Genetic architecture and evolution of the lipoprotein(a) trait

Abstract

Apolipoprotein(a) is coded by one of the most polymorphic genes known in humans. In white and Asian populations variation in this gene is the major determinant of the plasma concentrations of the atherogenic lipoprotein(a) which varies enormously between individuals and considerably across populations. Recent studies have shown that the genetic architecture of the quantitative Lp(a) trait differs among major human groups. In Africans there is evidence for a transacting factor.
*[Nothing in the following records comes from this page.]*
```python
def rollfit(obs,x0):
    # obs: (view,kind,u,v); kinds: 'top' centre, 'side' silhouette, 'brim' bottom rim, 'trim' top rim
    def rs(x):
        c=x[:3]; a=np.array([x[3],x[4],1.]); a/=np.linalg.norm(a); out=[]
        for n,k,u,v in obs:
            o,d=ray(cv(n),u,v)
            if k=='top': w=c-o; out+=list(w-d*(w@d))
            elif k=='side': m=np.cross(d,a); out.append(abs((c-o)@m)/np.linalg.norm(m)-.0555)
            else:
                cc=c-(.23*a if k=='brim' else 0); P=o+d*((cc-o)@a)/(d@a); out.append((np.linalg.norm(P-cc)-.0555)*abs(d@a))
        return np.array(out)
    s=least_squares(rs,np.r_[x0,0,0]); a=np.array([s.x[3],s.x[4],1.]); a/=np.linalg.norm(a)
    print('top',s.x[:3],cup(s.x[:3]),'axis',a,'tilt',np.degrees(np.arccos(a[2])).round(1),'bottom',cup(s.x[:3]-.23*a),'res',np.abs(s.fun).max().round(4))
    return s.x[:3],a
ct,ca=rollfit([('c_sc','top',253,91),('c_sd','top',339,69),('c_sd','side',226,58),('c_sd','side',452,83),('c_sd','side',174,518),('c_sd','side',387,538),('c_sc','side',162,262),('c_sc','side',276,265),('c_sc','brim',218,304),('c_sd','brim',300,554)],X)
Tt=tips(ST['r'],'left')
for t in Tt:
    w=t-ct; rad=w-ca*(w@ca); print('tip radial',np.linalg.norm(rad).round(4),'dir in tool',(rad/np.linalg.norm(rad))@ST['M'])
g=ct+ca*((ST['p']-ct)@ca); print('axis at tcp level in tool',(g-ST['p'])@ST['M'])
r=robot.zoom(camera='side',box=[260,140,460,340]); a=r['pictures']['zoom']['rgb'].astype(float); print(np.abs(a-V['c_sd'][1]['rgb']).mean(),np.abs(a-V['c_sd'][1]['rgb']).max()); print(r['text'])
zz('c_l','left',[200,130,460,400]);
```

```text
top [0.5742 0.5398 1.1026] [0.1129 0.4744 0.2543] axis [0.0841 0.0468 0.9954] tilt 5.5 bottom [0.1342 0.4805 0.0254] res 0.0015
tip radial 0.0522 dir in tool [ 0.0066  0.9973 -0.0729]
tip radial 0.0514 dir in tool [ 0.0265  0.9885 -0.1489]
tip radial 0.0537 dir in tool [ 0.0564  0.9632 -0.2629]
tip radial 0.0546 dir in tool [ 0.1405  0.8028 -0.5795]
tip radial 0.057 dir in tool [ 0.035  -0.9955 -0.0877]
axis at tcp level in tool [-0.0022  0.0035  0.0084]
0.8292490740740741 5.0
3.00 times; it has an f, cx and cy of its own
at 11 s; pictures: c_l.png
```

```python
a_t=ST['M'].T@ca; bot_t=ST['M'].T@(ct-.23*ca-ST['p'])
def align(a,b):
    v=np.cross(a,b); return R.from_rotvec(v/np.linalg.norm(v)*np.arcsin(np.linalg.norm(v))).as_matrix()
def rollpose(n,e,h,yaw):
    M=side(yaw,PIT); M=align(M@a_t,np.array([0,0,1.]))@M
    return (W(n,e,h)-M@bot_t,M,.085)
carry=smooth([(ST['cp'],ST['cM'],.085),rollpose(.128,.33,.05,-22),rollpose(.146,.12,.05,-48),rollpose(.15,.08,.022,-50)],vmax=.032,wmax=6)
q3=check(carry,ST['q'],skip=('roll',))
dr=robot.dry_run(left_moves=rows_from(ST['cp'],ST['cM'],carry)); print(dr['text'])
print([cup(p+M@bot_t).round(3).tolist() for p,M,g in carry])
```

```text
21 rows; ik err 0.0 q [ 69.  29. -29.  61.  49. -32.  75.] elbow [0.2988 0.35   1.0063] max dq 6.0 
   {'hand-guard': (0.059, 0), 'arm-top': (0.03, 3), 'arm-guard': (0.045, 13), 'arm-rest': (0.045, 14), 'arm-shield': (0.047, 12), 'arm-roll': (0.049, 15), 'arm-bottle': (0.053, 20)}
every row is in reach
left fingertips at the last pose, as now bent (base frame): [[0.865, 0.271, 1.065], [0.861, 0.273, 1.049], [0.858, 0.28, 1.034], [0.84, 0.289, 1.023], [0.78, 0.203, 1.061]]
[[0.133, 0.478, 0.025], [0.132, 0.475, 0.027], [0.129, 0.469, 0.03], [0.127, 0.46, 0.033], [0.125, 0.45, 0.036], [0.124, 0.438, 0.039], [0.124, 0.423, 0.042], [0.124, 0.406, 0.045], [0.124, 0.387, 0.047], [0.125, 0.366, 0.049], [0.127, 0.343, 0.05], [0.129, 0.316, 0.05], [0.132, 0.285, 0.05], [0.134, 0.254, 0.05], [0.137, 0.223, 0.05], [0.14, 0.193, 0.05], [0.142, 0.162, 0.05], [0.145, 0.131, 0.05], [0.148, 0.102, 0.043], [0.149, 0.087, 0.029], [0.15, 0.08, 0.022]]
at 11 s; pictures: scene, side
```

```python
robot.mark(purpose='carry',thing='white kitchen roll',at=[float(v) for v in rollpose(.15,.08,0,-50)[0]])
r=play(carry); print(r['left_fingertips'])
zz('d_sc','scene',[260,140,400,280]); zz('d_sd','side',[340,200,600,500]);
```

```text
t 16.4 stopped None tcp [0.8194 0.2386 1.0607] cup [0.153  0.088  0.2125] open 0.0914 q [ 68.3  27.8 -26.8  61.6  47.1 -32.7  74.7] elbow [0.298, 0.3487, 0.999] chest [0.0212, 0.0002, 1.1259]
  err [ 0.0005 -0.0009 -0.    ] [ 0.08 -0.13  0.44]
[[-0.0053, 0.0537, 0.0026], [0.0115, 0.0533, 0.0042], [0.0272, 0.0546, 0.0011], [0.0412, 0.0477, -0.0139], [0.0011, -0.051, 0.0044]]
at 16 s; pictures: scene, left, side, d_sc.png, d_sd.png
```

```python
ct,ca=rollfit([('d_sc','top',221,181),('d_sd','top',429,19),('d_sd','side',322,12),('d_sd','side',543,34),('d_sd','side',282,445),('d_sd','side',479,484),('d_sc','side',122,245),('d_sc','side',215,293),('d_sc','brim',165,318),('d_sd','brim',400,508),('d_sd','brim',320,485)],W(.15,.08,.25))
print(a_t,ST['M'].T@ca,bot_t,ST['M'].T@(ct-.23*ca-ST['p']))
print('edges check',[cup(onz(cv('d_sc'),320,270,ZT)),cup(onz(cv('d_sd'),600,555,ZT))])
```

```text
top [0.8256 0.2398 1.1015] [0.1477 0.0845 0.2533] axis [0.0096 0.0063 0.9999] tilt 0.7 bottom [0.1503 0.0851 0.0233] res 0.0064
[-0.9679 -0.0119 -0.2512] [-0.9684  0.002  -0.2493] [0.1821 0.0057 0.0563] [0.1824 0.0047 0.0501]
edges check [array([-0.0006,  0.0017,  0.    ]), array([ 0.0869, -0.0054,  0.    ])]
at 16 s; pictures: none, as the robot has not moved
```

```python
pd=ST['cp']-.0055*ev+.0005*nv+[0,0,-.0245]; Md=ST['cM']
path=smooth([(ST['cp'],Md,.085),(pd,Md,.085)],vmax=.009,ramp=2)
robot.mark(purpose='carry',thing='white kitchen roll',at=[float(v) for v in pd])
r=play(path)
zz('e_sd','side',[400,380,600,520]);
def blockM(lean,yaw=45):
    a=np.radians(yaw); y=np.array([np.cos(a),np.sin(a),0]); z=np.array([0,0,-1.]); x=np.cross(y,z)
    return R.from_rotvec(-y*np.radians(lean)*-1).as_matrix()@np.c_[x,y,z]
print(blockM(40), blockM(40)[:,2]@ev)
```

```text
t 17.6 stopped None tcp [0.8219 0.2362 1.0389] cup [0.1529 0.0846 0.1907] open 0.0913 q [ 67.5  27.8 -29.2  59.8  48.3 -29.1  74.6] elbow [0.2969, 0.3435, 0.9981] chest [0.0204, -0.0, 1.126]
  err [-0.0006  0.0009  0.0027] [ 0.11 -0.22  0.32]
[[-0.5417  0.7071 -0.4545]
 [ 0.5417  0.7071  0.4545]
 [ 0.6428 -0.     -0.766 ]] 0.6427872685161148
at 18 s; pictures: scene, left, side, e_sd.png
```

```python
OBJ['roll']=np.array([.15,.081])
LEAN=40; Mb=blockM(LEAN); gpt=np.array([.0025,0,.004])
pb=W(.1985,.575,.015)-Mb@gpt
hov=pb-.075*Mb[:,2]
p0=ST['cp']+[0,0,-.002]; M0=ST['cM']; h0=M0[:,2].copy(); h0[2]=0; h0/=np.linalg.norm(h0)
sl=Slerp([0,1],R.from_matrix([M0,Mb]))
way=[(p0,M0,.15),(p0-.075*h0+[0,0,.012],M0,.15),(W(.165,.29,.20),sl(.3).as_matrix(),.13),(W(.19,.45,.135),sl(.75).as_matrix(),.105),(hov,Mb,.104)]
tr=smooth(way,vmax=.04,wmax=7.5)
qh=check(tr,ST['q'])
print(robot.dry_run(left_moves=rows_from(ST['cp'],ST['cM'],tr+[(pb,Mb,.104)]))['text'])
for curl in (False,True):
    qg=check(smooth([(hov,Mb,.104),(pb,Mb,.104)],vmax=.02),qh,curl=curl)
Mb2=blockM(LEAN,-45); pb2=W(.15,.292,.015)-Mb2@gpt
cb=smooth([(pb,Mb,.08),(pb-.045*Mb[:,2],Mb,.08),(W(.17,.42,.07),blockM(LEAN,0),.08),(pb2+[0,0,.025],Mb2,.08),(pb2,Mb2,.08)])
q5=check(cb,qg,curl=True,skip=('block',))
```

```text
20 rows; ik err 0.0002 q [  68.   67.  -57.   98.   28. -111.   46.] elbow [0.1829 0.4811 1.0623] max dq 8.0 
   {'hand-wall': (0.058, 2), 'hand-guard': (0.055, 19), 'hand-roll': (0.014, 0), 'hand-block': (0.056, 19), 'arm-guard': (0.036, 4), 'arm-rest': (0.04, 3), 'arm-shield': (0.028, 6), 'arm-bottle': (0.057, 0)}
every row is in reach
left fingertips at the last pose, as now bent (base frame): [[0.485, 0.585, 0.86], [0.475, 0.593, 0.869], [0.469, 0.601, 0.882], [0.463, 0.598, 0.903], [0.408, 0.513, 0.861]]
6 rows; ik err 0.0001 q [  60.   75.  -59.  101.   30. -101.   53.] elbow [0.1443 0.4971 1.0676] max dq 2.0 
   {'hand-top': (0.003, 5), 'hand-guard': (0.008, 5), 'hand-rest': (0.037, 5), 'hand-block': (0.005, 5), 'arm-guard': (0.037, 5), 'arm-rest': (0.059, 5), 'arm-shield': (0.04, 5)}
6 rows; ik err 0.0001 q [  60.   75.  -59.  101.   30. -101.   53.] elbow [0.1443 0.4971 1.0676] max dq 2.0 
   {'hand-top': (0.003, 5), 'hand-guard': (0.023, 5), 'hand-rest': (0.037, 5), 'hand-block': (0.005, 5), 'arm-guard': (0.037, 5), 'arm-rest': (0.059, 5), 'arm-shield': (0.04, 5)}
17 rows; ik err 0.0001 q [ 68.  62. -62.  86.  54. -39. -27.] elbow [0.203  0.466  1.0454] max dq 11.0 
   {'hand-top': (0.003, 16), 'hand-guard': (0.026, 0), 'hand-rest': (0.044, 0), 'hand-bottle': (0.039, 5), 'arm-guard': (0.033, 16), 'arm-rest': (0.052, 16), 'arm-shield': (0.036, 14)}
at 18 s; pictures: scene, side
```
Three types of variation have been identified in the apo(a) gene: a size polymorphism in the coding region (K IV type 2 repeats), a pentanucleotide repeat polymorphism in the promoter (5'PNRP) and sequence variation in coding and non-coding regions of the gene including a C/T polymorphism at +93 which creates an additional ATG start codon but also affects transcription. The causal +93 C/T effect is masked by linkage disequilibrium in white populations. Analysis of apo(a) K IV 6-10 exons revealed the existence of population-specific spectra of polymorphism in this domain. However further sequence variation which may provide clues for the understanding of the regulation of apo(a) concentrations still needs to be identified. DNA sequencing and phylogenetic analysis have demonstrated that two types of apo(a) exist, in phylogenetically distant mammalian lineages a K IV derived primate form and a K III-derived hedgehog form which are products of convergent evolution.